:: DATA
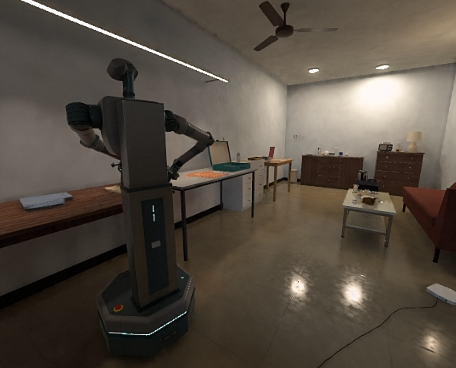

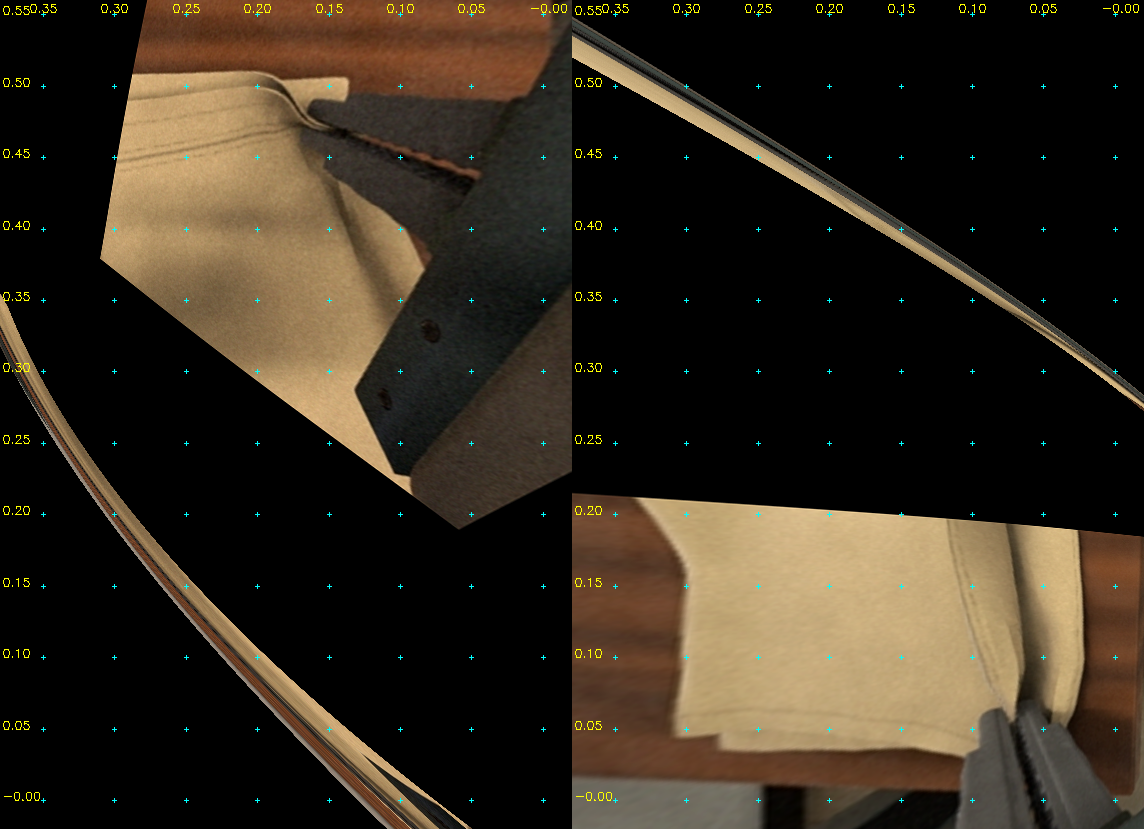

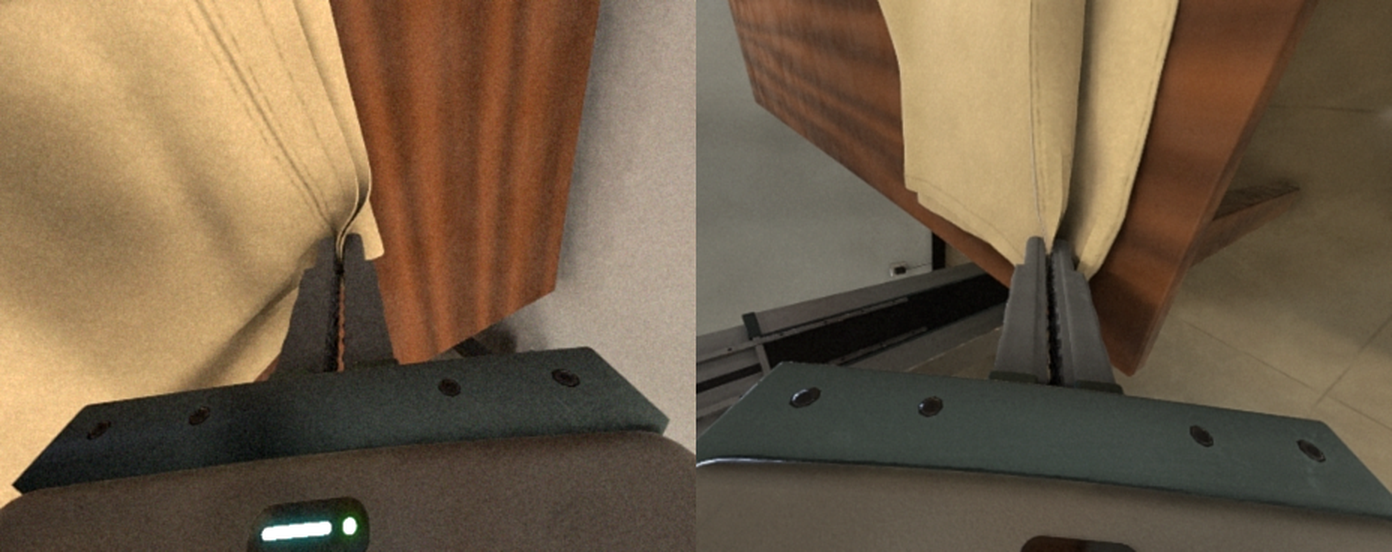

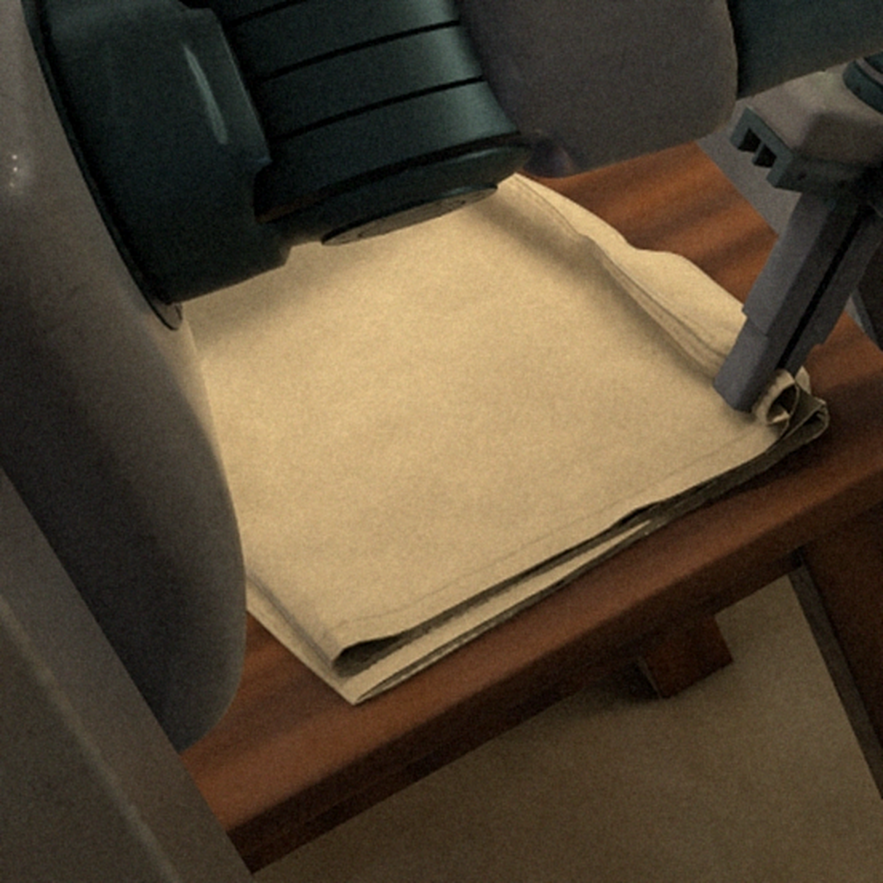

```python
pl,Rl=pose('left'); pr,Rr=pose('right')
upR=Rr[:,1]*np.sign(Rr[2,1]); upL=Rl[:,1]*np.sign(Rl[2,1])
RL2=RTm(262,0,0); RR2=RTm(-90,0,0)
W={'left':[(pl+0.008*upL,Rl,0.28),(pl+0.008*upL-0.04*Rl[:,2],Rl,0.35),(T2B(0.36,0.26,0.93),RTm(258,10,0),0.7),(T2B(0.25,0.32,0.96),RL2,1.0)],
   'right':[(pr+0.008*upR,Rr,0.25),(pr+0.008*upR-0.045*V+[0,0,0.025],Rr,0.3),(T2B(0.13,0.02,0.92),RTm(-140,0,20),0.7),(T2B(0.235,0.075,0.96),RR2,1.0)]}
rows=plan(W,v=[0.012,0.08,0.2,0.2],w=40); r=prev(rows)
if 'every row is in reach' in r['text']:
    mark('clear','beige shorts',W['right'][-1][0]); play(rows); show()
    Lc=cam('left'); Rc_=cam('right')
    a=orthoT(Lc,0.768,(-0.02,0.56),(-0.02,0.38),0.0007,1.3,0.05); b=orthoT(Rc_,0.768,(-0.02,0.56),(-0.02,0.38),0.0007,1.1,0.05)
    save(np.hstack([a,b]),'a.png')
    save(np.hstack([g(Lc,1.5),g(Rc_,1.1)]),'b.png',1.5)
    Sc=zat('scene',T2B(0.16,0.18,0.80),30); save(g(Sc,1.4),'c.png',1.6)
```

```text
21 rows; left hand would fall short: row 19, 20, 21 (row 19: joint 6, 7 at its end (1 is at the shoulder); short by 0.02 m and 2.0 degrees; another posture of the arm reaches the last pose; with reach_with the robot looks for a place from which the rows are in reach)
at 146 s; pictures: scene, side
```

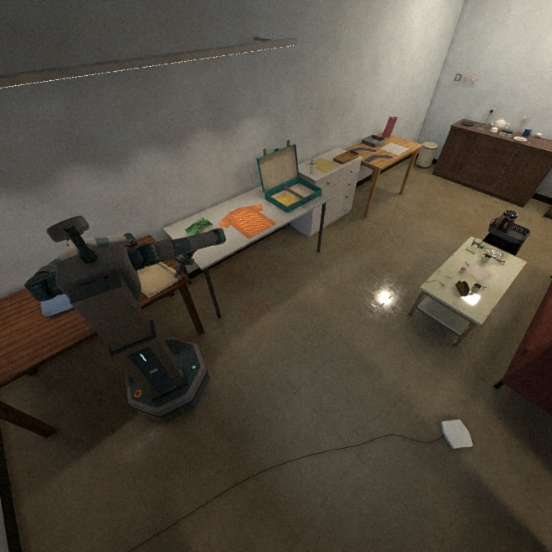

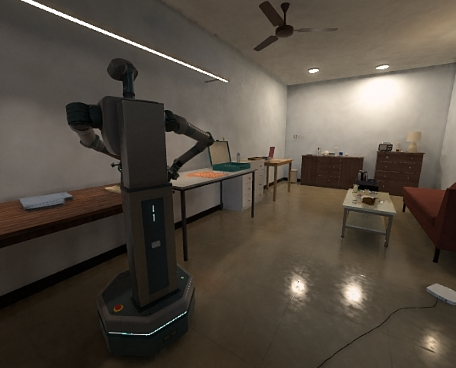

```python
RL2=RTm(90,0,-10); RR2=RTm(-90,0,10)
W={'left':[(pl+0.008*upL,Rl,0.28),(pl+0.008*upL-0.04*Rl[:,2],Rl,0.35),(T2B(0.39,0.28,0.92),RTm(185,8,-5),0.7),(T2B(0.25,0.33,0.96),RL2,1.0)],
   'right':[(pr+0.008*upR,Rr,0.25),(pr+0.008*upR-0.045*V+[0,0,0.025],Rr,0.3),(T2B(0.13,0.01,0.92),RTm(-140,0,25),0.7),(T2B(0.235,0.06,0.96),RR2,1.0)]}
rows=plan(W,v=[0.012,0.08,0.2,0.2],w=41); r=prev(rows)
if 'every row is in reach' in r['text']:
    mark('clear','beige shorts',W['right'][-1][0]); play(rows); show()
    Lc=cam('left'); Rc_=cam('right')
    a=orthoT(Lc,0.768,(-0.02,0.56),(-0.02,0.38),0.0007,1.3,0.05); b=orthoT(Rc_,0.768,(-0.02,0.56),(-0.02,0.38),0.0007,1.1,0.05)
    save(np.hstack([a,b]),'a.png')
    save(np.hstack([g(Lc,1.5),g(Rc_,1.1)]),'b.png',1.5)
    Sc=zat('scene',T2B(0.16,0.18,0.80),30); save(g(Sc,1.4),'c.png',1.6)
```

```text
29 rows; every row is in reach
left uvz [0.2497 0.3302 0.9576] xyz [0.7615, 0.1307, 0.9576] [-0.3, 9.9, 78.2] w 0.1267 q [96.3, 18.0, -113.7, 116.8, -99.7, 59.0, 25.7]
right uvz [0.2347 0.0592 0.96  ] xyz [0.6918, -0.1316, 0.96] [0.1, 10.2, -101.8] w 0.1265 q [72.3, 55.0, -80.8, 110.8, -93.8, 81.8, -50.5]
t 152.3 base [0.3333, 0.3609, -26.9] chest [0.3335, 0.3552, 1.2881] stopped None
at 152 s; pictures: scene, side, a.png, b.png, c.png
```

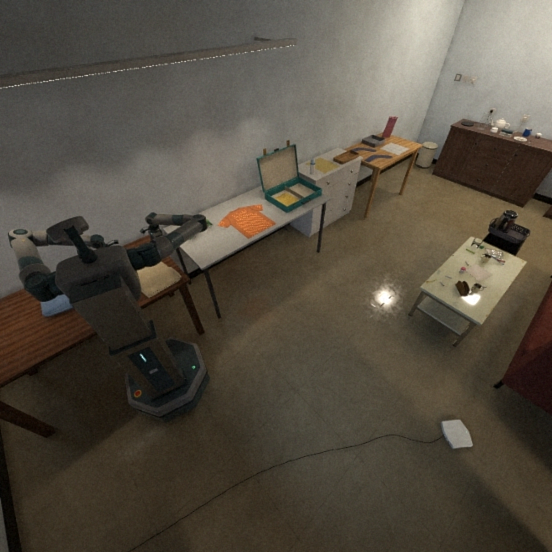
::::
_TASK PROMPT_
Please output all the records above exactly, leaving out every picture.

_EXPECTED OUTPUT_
```python
pl,Rl=pose('left'); pr,Rr=pose('right')
upR=Rr[:,1]*np.sign(Rr[2,1]); upL=Rl[:,1]*np.sign(Rl[2,1])
RL2=RTm(262,0,0); RR2=RTm(-90,0,0)
W={'left':[(pl+0.008*upL,Rl,0.28),(pl+0.008*upL-0.04*Rl[:,2],Rl,0.35),(T2B(0.36,0.26,0.93),RTm(258,10,0),0.7),(T2B(0.25,0.32,0.96),RL2,1.0)],
   'right':[(pr+0.008*upR,Rr,0.25),(pr+0.008*upR-0.045*V+[0,0,0.025],Rr,0.3),(T2B(0.13,0.02,0.92),RTm(-140,0,20),0.7),(T2B(0.235,0.075,0.96),RR2,1.0)]}
rows=plan(W,v=[0.012,0.08,0.2,0.2],w=40); r=prev(rows)
if 'every row is in reach' in r['text']:
    mark('clear','beige shorts',W['right'][-1][0]); play(rows); show()
    Lc=cam('left'); Rc_=cam('right')
    a=orthoT(Lc,0.768,(-0.02,0.56),(-0.02,0.38),0.0007,1.3,0.05); b=orthoT(Rc_,0.768,(-0.02,0.56),(-0.02,0.38),0.0007,1.1,0.05)
    save(np.hstack([a,b]),'a.png')
    save(np.hstack([g(Lc,1.5),g(Rc_,1.1)]),'b.png',1.5)
    Sc=zat('scene',T2B(0.16,0.18,0.80),30); save(g(Sc,1.4),'c.png',1.6)
```

```text
21 rows; left hand would fall short: row 19, 20, 21 (row 19: joint 6, 7 at its end (1 is at the shoulder); short by 0.02 m and 2.0 degrees; another posture of the arm reaches the last pose; with reach_with the robot looks for a place from which the rows are in reach)
at 146 s; pictures: scene, side
```



```python
RL2=RTm(90,0,-10); RR2=RTm(-90,0,10)
W={'left':[(pl+0.008*upL,Rl,0.28),(pl+0.008*upL-0.04*Rl[:,2],Rl,0.35),(T2B(0.39,0.28,0.92),RTm(185,8,-5),0.7),(T2B(0.25,0.33,0.96),RL2,1.0)],
   'right':[(pr+0.008*upR,Rr,0.25),(pr+0.008*upR-0.045*V+[0,0,0.025],Rr,0.3),(T2B(0.13,0.01,0.92),RTm(-140,0,25),0.7),(T2B(0.235,0.06,0.96),RR2,1.0)]}
rows=plan(W,v=[0.012,0.08,0.2,0.2],w=41); r=prev(rows)
if 'every row is in reach' in r['text']:
    mark('clear','beige shorts',W['right'][-1][0]); play(rows); show()
    Lc=cam('left'); Rc_=cam('right')
    a=orthoT(Lc,0.768,(-0.02,0.56),(-0.02,0.38),0.0007,1.3,0.05); b=orthoT(Rc_,0.768,(-0.02,0.56),(-0.02,0.38),0.0007,1.1,0.05)
    save(np.hstack([a,b]),'a.png')
    save(np.hstack([g(Lc,1.5),g(Rc_,1.1)]),'b.png',1.5)
    Sc=zat('scene',T2B(0.16,0.18,0.80),30); save(g(Sc,1.4),'c.png',1.6)
```

```text
29 rows; every row is in reach
left uvz [0.2497 0.3302 0.9576] xyz [0.7615, 0.1307, 0.9576] [-0.3, 9.9, 78.2] w 0.1267 q [96.3, 18.0, -113.7, 116.8, -99.7, 59.0, 25.7]
right uvz [0.2347 0.0592 0.96  ] xyz [0.6918, -0.1316, 0.96] [0.1, 10.2, -101.8] w 0.1265 q [72.3, 55.0, -80.8, 110.8, -93.8, 81.8, -50.5]
t 152.3 base [0.3333, 0.3609, -26.9] chest [0.3335, 0.3552, 1.2881] stopped None
at 152 s; pictures: scene, side, a.png, b.png, c.png
```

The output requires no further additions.